Growing up the son of Ecuadoran immigrants in Jackson Heights, Danny Morales never expected to become a farmer. He was a city kid with, as he says, “no exposure to nature of any sort.” He was exposed to the food world, though, through Mike’s Express, the food truck his parents ran outside La Guardia Airport, serving pernil and egg-and-cheese sandwiches to taxi drivers and hotel workers. When he enrolled at Binghamton University, he discovered the great outdoors and family farms and began farming on the side, a pursuit he kept up after starting grad school. It didn’t take long for the field to win out over the classroom. “That’s when it became a career choice for me,” he says. He completed an apprenticeship at Stone Barns and from there, landed a job at Four Season Farm, the “experimental market garden” where winter–farming pioneer Eliot Coleman proved year-round cultivation was possible even in rugged coastal Maine.

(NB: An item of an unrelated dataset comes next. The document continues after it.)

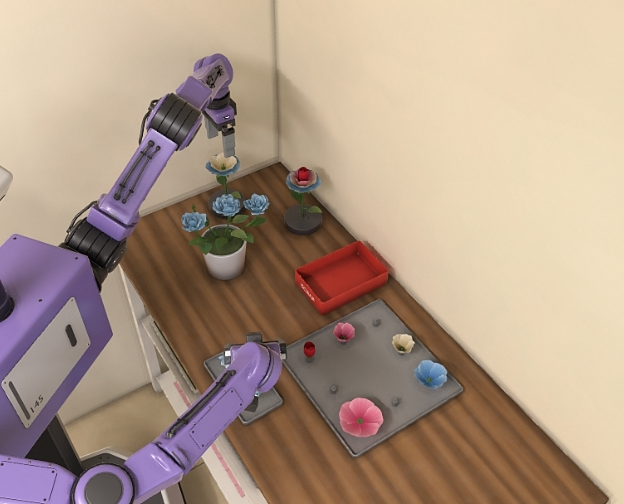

While Morales was immersing himself in mobile tunnels and cover cropping, Nebraska-born chef Austin Johnson was manning the stoves of Gregory Marchand’s Frenchie, the overachieving Paris bistro with a casual wine bar across the street and an outpost in London. Johnson had worked his way up in renowned kitchens in Seattle and New York but says it was his tenure in France that “taught me the importance of using great products to create deliciousness.” (Having purveyors drive up to your door with perfectly ripe figs or truckloads of live pigs lying in hay tends to ruin you for more ordinary methods of ingredient procurement.) He had long dreamed of opening a restaurant in New York, and the opportunity presented itself in the form of a partnership with sommelier Dustin Wilson, who often stopped by Frenchie on wine trips abroad.
Although they hadn’t worked together, they had traveled in the same circles—Wilson at Eleven Madison Park, Johnson at the NoMad—and their visions meshed for fine dining that was fun and menus that changed weekly. Johnson felt that Frenchie’s success could be attributed less to any one signature dish than to a sense of surprise. “What New York is missing is that commitment to the guest that every time there’d be new food to experience.” The partners found a distinctive four-story building at One White Street in Tribeca where they could operate the ground floor as a small-plates à la carte wine bar and devote the second and third levels, each equipped with an open kitchen, to tasting menus: “Exactly what Frenchie had, except vertical,” says Johnson.
To meet the chef’s Paris-raised standards, the partners built the two-acre Rigor Hill Farm on an investor’s Columbia County hayfield, enlisting the expertise of Four Season’s Coleman. Morales answered an ad Johnson had posted for the farm-manager position; it didn’t hurt that when the restaurateurs asked Coleman for a recommendation, his former employee was top of mind. After crop planning with Johnson for varieties and size, Morales put the first plants in the ground last May, but restaurant construction lagged, a consequence of the obstacles faced in getting a hundred-year-old landmarked residential building up to commercial code. But the delay gave Morales and his crew the chance to see what worked, and how the soil behaves in a drought; they sold the first season’s harvest at the Hudson farmers’ market and to local restaurants.
When One White Street opens in June, Johnson will have ready access to produce for dishes like baby-gem-lettuce salad and summer vegetables with sorrel hummus and whipped ricotta. “In about six weeks, we’ll have lots of peas, radishes, mustards, kale, collard greens, fresh herbs,” he says. “We’ve got 650 heads of lettuce grown in succession for that salad. The whole farm is planned to be eaten that way.” Having your own land in cultivation offers more than just convenience. “I don’t want to go to the farmers’ market at Union Square and fight for the same sunchoke that’s on every other menu,” says the chef. “We’re gonna grow a different type of sunchoke that is more flavorful or more unique or more tailored for our menu.” A bespoke sunchoke, if you will.